Malleus Maleficarum!
294 – Bogmoggy’s Choice

But which one???

So I recently watched a movie that I feel compelled to share, a film that I knew full well going in would be absolutely wretched in a very special way.  See, there are some movies that you know in your head are bad, but you still enjoy them despite yourself.  And there are some that are so bad that they become good, because their incompetence is so complete as to astonish. And there are some that are bad but they try so hard, they struggle so valiantly against the limits of their budget and ability, that you start to root for them. And of course, there are movies that are just plain bad, boring or stupid or unmemorable.  But it’s rare that you find a movie that really makes you actively hate it. This is that kind of movie: a big expensive glutinous mess made by people who presumably should have known better, where everytime the director made a decision he chose the wrong path. But what’s fascinating to me is that the director clearly didn’t make those wrong decisions because he had some conviction in his heart that they would lead to a good movie.  They’re clearly decisions meant to pander to the audience, where the director isn’t thinking THIS WILL BE ART but rather THOSE RUBES WILL EAT THIS UP! SHOVEL IN MORE SCHMALTZ! THE FLY-OVER-STATE COWS WILL LICK THAT GARBAGE UP! UH OH WE NEED SOMETHING TO APPEASE THE CRITICS? THROW IN SOME HEAVY-HANDED SYMBOLISM! THEY’LL THINK THEY’RE SMART WHEN THEY SEE THE OBVIOUS AND THEY’LL LOVE IT!

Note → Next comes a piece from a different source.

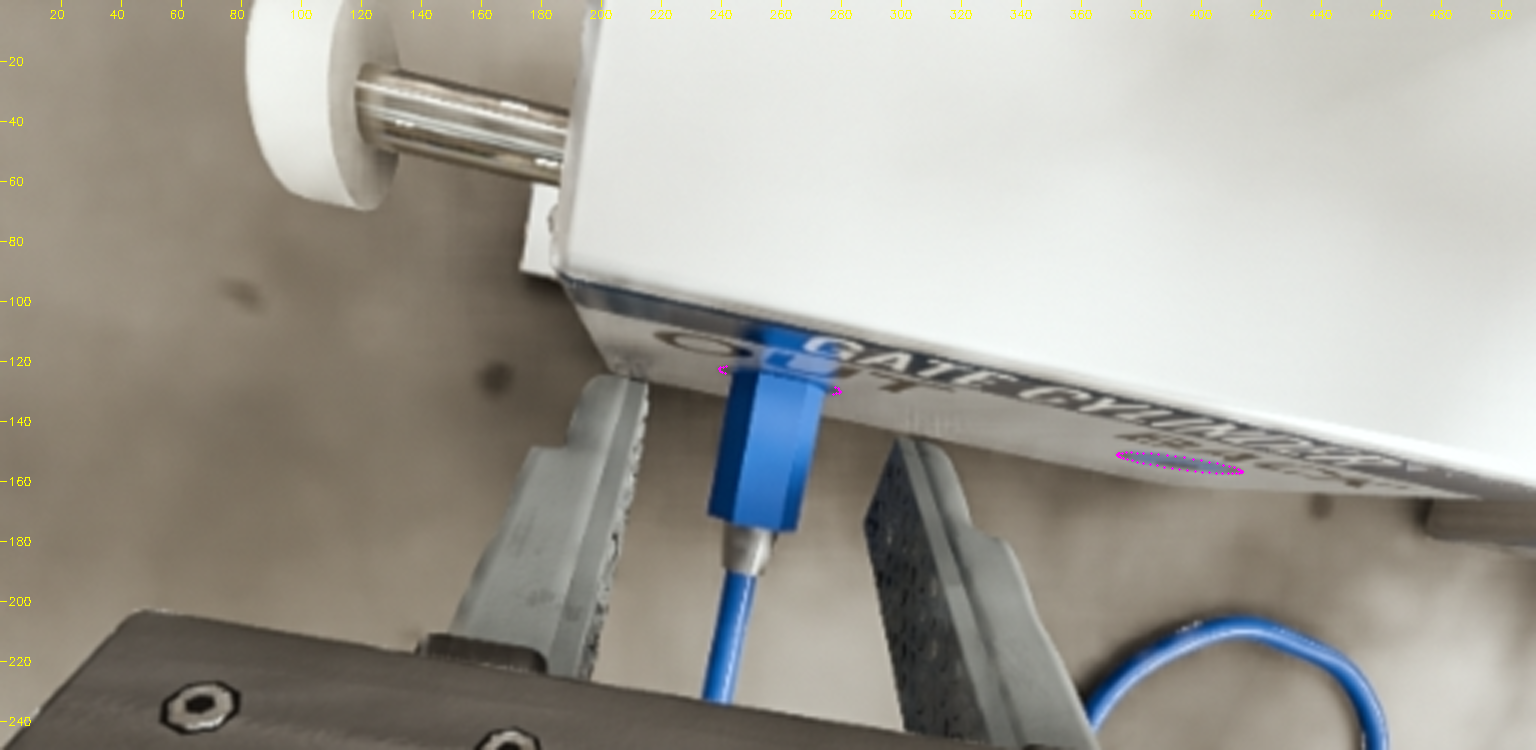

What’s great is that no one was fooled and no one liked this movie AT ALL.

The movie I’m talking about is The Nutcracker in 3D (2010).

Now technically, I should point out that it doesn’t really bill itself as an adaptation of The Nutcracker, since it credits neither Tchaikovsky’s ballet nor E.T.A. Hoffman’s novella as inspiration.  So I won’t bash on it for not being very true to The Nutcracker story.  Instead I’ll bash on it for being absolutely bezonkers in the worst possible way.  Nothing makes sense, the move continuously throws new characters at you to distract you from how unlikeable everyone is, and, to top things off, they decided that the mouse king’s army should be portrayed as Nazi stormtroopers.  They really didn’t want you to miss that either, so it’s not like they just kinda hinted at it, nope, they literally put them all in pickelhaubes and stahlheims, cuz, you know, you don’t wanna be too subtle.  Now, I’m not necessarily against this stylistic choice per se, but I think if you’re going to appropriate such loaded imagery for a kids’ film, you might need to use a light touch.  Here, they’re not really trying to say anything pertinent with the Nazi imagery other than to telegraph that the rats are the bad guys.  Speaking of the rats, there are a lot of ways that you could choose to portray the rats in a live-action nutcracker movie.  You could, say, use puppets or animatronics or CG or animation or stop-motion or costumes. They decided to go with the absolute worst way to realize them: Zoobilee Zoo style prosthetics, just what every child hates.  So the rats are all just people with weird noses.  Except that every so often and for no reason, the Andy Warhol-esque rat king will suddenly grow a huge, toothy, body horror mouth, blasting out of your screen and into your nightmares faster than Large Marge from Pee Wee’s Big Adventure.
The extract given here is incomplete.